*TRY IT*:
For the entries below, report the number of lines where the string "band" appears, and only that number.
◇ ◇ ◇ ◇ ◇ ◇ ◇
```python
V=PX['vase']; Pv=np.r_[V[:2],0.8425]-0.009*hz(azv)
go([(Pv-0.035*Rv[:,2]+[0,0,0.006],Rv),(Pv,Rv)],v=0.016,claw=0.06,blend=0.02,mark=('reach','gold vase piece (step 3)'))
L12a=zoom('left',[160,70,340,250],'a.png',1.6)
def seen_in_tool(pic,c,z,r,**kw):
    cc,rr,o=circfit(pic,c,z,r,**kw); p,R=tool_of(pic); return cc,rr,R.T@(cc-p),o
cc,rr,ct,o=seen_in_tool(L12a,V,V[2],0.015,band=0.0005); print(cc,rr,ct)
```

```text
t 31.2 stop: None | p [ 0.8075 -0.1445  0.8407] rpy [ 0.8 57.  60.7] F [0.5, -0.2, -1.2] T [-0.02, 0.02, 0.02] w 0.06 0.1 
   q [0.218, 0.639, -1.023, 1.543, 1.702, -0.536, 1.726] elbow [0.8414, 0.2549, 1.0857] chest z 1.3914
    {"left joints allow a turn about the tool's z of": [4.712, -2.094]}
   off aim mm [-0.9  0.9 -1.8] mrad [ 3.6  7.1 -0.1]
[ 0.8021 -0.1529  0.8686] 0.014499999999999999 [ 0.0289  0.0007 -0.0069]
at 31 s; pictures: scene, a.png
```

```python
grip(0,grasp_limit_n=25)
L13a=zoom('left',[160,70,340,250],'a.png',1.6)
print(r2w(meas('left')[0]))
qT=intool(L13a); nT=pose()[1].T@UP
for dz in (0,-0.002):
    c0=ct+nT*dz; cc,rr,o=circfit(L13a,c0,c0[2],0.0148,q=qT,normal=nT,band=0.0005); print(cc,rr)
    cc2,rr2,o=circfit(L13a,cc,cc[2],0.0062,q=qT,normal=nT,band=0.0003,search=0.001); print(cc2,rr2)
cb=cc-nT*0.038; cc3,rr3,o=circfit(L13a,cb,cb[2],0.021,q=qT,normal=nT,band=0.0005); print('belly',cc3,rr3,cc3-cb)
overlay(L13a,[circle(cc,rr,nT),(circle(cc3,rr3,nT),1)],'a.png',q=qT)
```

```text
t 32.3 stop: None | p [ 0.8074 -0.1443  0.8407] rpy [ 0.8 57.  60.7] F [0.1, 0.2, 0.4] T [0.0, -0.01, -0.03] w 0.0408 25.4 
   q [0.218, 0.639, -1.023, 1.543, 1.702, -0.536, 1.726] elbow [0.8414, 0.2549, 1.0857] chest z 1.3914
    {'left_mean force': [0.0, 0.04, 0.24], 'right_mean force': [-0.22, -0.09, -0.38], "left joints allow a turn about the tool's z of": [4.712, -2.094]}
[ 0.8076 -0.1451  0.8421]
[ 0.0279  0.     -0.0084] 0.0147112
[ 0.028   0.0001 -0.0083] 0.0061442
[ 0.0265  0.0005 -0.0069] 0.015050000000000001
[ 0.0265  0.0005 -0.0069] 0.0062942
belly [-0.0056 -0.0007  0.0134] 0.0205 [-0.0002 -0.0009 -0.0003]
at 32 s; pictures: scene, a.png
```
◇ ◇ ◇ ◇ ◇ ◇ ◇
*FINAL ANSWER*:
4